Глава II. ВСПОМИНАЯ ШКОЛУ
Наш паровоз, вперед лети,
В коммуне остановка.
Другого нет у нас пути,
В руках у нас винтовка.
Песня тех давних лет
1. Дальтон-план
Когда я была маленькая, папа несколько раз в год измерял мой рост.
Церемония была такая: я подходила вплотную к двери, снимала туфли и в одних чулочках, выпрямившись, прислонялась спиной к дверному косяку. Папа сначала прикладывал к моей макушке кусок картона, а потом, дождавшись, пока я вылезу из-под него, делал зарубку перочинным ножиком на коричневом косяке. Зарубки образовывали «лесенку», и по этой «лесенке» было видно, как я расту. Мы с папой любовались зарубками, призывали маму, и все вместе радовались тому, что я быстро вытягиваюсь.
Та же самая церемония разыгрывалась и с моим сыном Аликом. Когда он был маленький, муж измерял рост Алика каждые несколько месяцев. Проводил аккуратные черточки ручкой с лиловыми чернилами по белому дверному косяку — двери у нас были белые. И писал этой же ручкой дату. И они с Аликом, разглядывая чернильную «лесенку», призывали меня, и мы все трое радовались.

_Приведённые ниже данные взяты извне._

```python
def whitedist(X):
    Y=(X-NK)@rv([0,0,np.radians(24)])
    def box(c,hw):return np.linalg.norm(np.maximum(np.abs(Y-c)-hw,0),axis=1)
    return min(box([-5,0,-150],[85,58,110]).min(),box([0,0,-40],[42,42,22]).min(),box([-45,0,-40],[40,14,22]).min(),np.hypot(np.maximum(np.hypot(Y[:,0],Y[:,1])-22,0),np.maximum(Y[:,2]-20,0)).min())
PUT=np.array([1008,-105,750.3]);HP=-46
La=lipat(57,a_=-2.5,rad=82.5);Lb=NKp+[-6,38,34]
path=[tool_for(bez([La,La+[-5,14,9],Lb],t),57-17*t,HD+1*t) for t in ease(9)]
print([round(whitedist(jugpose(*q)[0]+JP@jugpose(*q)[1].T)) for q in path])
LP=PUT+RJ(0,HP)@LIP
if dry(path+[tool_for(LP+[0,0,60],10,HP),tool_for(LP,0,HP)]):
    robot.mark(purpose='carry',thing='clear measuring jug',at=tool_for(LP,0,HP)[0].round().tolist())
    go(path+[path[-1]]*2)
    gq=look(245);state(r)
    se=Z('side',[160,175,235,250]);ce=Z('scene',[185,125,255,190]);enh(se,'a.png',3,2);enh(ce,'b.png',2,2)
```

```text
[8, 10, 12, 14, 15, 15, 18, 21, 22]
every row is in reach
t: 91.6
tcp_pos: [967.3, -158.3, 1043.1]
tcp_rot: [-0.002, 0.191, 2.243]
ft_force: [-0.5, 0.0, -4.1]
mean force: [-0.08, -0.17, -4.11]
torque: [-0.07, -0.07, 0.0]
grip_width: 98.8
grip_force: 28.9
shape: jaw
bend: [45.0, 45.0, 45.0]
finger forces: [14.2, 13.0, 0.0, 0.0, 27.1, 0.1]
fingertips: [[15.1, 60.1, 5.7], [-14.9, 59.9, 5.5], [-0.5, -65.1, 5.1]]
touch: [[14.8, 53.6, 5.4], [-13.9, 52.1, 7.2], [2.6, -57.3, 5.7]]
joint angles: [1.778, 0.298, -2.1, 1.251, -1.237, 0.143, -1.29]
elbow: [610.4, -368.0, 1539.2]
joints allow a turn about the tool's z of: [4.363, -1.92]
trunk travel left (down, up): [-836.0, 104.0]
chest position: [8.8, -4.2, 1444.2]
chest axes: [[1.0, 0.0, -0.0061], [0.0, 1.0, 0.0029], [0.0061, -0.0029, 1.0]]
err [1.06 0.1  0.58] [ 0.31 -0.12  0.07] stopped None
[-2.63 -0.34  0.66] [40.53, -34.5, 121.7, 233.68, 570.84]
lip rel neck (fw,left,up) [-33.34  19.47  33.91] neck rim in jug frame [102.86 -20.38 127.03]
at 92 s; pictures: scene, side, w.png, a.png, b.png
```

Это была, пожалуй, даже не церемония, а некий торжественный обряд. Ребенку давали понять, что он полноправный член семьи. И его рост важен всем. Ведь иначе папа не стал бы делать на самом видном месте зарубки или писать чернилами черточки и цифры. Двери никому не разрешалось портить. Таким образом, ребенок проникался сознанием того, что он в доме — важная персона.
Но вот эту важную персону в семь лет отдают в школу. И оказывается, чтс таких, как он, персон — тьма-тьмущая, по тридцать — сорок в одном толькс классе.
Какой контраст, какая ломка для ребячьего сознания!
Меня отправили в школу в конце четвертого класса. Фактически я поступила сразу в пятый класс. И было мне десять-одиннадцать лет. Мама решила, что домашнее воспитание в раннем возрасте предпочтительнее школьного. Думаю, она просто боялась, что я подхвачу инфекцию и заболею детскими болезнями — такими, как корь, ветрянка, коклюш, скарлатина. Особенно ее пугала скарлатина. От осложнений после скарлатины всю жизнь страдал ее любимый либавский брат Владимир. Вот она и тянула время. До второй ступени я, как сказано, училась дома с учительницей, Ларисой Митрофановной, которая жила этажом ниже нас.
Таким образом, окончив десятилетку, я провела в школе не десять лет, как положено, а всего шесть.
Но это так, к слову.
Главное, что, начав вспоминать свою жизнь, я поняла: мои школьные шесть лет — три года в одной школе, три года в другой — совпали в первой школе с революцией в системе среднего образования и с созданием новой системы, а во второй — с коренной ломкой этой самой новой системы.